Надо решительно настоять и переделать эстетически не удавшуюся деталь. Потому что недоработка тиражируется потом в сотнях экземпляров и всегда будет «резать глаз». Конструкторы, стремясь создать вертолет более совершенный, предлагали по нескольку вариантов проектируемых ими агрегатов и узлов, но помнили, конечно, о том, что предела совершенствованию нет… Жаркие баталии разгорелись при определении взаимодействия пилотажно-навигационного оборудования с другими комплексами. Спорили аэродинамики и электронщики. Приведем здесь небольшой диалог.
Представитель радиоэлектронного КБ Сергей Федотов:
— В алгоритм ЭВМ мы заложили спуск вертолета по-самолетному.
Начальник отдела аэродинамики лауреат Государственной премии Эдуард Петросян:
— Это небезопасно. Вертолет должен спускаться по вертолетной глиссаде.
Федотов:
— Это слишком сложная кривая, ее трудно воплотить.
Петросян:
— Будьте добры изыскать возможность ввести эту кривую в ЭВМ, иначе трудно гарантировать безопасную посадку.
Федотов:
— Тогда поползет вверх вес.
Петросян:
— Если переведете ЭВМ на новую элементную базу, вес не увеличится.

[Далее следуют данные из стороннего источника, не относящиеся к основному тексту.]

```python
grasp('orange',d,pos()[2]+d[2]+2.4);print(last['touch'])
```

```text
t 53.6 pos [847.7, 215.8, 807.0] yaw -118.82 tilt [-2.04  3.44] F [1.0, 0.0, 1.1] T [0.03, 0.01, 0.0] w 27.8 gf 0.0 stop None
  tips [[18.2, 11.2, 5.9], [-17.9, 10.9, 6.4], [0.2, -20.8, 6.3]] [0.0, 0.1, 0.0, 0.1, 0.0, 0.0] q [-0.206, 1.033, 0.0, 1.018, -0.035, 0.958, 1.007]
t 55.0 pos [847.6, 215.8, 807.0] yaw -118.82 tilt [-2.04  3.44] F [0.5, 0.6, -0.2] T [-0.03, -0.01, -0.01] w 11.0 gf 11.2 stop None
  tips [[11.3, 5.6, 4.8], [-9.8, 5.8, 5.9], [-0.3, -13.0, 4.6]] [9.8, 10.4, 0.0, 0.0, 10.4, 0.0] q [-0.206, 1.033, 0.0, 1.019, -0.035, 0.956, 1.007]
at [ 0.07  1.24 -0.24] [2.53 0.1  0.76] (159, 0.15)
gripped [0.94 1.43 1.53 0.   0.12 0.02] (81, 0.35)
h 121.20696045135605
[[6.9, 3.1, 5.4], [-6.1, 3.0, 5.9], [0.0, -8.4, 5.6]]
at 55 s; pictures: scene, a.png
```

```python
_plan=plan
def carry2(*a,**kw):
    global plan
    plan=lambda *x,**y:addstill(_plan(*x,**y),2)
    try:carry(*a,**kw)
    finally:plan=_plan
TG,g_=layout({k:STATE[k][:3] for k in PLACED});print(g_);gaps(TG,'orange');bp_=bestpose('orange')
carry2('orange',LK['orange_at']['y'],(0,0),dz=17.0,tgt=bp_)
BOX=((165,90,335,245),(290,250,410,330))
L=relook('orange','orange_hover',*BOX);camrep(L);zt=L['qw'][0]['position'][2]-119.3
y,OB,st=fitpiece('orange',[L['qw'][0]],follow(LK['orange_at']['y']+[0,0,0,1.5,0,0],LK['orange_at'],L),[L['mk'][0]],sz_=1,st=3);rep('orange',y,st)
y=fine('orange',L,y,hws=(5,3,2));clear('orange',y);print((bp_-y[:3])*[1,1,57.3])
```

На помощь своему начальнику пришла его заместитель Лидия Никифорова. Решительно отобрав у Федотова мел, она стала чертить на доске нужную глиссаду…
Не будем продолжать острый диалог. Скажем только: безопасная кривая посадки вертолета была введена в ЭВМ вертолета. Степень автоматизации управления вертолетом и другими комплексами на последних камовских вертолетах очень высока. Машина способна выполнять многочисленные задачи, она как живое существо с электронным мозгом.
Много споров вызвал выбор диаметра верхнего вала несущего винта. Он во многом определяет характеристики «земного резонанса» вертолета, вес и работоспособность редуктора. Окончательное решение принял Николай Ильич и, как оказалось впоследствии, был прав.
Говорит Сергей Викторович Михеев:
«Конструирование — это искусство в самом высоком смысле слова. Когда-нибудь будущих конструкторов станут отбирать так же, как отбирают сейчас детей в художественные, музыкальные и хореографические школы. В моем доме, как и в любом, масса всяких вещей, создателям некоторым из них я бы запретил впредь брать в руки карандаш. Общество от этого бы только выиграло…
Конструированию надо учить и учиться. Выдающийся конструктор Николай Ильич Камов, влюбленный в свою работу, никогда не упускал случая при рассмотрении чертежа дать нам несколько советов, напомнить поучительные примеры из практики.
Кстати, ему особенно нравились люди, которые могли смастерить какую-нибудь вещь сами. Возможно, я ошибаюсь, но мне тоже кажется, что непременное качество хорошего конструктора — его умение сделать что-либо своими руками.
Марк Купфер — лауреат Ленинской премии, заместитель главного конструктора, возглавивший направление, связанное с доводкой конструкции вертолета Ка-32, рисует, играет на гитаре, столярничает и даже делает балалайки. Думаю, что эти увлечения — своеобразное проявление его личности, личности конструктора.
Психология конструкторского труда формирует у человека очень важное качество: обязательно найти положительное решение. Вот потому-то хороший конструктор, как правило, и хороший организатор производства, хороший испытатель. Способность брать на себя ответственность и добиваться положительного решения проблемы, конечно, присуща не только конструктору, но воспитывает ее в человеке, по-моему, прежде всего — конструкторский труд.